Formal discussant William K. Oh, MD, Chief of the Division of Hematology and Medical Oncology, Professor of Medicine and Urology, and the Ezra M. Greenspan, MD, Professor in Clinical Cancer Therapeutics at Icahn School of Medicine at Mount Sinai, New York, was not convinced that corticosteroids were responsible for the poor outcomes in patients with on-study use of these drugs. In his opinion, use of corticosteroids appears to be a marker for much sicker patients, which may have accounted for the outcomes in the post hoc analysis of AFFIRM.

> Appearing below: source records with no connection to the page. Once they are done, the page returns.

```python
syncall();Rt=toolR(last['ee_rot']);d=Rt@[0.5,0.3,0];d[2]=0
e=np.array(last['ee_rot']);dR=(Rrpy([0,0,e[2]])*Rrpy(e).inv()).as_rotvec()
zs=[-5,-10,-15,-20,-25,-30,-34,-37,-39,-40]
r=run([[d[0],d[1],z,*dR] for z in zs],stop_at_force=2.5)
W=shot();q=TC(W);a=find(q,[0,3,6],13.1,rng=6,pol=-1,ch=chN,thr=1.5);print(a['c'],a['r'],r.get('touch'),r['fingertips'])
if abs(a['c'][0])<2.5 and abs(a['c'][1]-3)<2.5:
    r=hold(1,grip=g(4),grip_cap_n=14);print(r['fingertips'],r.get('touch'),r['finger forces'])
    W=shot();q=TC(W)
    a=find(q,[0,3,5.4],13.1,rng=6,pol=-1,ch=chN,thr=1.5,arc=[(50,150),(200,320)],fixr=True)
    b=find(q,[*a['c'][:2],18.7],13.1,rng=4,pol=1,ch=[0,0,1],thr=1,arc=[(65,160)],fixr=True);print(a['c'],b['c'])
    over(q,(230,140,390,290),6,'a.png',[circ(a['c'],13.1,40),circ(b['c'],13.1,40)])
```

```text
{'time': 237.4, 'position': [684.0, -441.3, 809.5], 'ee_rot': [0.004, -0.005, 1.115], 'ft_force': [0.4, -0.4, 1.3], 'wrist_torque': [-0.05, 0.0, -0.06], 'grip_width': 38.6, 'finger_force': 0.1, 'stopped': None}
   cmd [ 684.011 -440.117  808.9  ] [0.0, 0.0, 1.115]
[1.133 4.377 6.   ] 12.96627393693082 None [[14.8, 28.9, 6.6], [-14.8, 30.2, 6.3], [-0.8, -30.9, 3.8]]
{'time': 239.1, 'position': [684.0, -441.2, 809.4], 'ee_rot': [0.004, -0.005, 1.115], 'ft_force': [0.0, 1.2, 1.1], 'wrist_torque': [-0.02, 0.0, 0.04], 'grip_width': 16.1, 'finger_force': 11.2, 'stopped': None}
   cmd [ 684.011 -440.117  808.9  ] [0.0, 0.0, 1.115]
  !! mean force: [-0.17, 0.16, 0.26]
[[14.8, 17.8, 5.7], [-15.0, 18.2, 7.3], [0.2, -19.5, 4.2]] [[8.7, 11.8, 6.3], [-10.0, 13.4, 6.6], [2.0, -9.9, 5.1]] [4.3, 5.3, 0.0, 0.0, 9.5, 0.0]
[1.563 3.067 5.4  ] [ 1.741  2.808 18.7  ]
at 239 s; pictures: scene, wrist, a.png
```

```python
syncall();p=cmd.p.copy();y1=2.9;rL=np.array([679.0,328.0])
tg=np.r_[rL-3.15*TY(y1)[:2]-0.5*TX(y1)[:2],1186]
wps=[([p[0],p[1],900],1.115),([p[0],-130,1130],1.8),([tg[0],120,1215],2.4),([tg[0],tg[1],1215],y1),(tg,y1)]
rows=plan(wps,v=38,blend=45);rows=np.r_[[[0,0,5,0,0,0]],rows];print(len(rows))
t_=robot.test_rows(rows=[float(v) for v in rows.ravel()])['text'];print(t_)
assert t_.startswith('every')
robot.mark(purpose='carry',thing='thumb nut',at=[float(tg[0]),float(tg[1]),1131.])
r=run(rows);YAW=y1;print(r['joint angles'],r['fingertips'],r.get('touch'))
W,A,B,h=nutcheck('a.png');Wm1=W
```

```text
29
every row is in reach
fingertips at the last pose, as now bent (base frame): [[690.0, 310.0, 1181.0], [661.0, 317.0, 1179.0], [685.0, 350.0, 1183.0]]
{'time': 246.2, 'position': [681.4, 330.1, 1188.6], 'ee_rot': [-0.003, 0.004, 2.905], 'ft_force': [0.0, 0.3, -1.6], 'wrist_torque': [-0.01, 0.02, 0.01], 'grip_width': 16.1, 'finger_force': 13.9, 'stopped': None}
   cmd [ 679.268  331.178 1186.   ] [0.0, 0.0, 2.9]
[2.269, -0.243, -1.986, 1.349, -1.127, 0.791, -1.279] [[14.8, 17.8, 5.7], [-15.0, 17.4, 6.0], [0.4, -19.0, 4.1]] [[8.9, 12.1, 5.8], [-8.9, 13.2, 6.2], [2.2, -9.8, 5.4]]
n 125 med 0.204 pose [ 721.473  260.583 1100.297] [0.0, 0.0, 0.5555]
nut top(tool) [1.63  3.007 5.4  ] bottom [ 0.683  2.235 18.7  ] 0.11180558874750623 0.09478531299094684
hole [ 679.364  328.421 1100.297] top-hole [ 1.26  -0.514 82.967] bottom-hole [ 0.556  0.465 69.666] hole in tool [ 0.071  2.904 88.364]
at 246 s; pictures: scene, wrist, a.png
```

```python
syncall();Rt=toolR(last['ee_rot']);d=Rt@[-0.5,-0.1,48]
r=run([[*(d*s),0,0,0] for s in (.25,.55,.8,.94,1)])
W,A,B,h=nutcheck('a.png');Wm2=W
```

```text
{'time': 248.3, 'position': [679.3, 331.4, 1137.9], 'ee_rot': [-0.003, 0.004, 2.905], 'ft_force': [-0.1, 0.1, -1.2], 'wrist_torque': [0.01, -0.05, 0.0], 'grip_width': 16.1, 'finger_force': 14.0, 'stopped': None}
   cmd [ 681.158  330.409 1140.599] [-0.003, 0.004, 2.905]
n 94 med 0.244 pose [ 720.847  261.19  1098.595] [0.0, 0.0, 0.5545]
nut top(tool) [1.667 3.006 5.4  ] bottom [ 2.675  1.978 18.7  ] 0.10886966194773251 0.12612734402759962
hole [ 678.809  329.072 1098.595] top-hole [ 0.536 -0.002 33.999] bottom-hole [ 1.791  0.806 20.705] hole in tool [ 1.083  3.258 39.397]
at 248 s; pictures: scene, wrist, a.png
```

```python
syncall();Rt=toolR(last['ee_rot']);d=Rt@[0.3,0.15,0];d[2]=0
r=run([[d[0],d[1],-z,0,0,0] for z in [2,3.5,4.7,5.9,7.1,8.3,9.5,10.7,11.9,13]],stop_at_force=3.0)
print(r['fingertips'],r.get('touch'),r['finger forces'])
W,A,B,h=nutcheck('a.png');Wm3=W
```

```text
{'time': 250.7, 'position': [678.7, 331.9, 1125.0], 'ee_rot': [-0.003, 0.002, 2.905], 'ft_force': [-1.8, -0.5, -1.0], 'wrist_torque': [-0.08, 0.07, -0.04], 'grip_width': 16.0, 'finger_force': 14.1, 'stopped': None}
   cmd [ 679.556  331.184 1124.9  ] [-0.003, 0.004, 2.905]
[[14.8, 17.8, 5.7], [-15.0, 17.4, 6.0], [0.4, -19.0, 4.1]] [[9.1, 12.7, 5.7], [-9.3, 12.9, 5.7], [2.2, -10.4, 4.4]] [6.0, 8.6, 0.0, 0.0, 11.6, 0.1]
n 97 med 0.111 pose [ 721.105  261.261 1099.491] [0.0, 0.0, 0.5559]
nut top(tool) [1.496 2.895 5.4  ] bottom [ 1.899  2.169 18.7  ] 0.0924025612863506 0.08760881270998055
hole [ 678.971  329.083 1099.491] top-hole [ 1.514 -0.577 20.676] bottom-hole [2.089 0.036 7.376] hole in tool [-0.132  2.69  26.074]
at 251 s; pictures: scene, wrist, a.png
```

“Dr. Scher said that patients taking on-study corticosteroids were generally sicker, but I would argue that they were much sicker. I went online with the Memorial Sloan-Kettering nomogram and found a 4-month difference in survival based on patient characteristics of the two groups. The real question is why patients were on steroids. Are the steroids bad or are they just used in bad situations?” he commented.
In most clinical trials, prednisone is used in both comparator arms, he continued. Three randomized trials in castrate-resistant prostate cancer have been conducted where prednisone was given only in one arm; two out of three studies actually showed that the prednisone arm was associated with improved survival when administered with docetaxel, he noted.
“My conclusion is that corticosteroid use is associated with a bad phenotype. I did not see any data to suggest that prednisone itself was inducing poor response. We would need a prospective clinical trial to study this,” Dr. Oh said. ■
Disclosure: Dr. Oh is a consultant for Medivation, Astellas, and Janssen.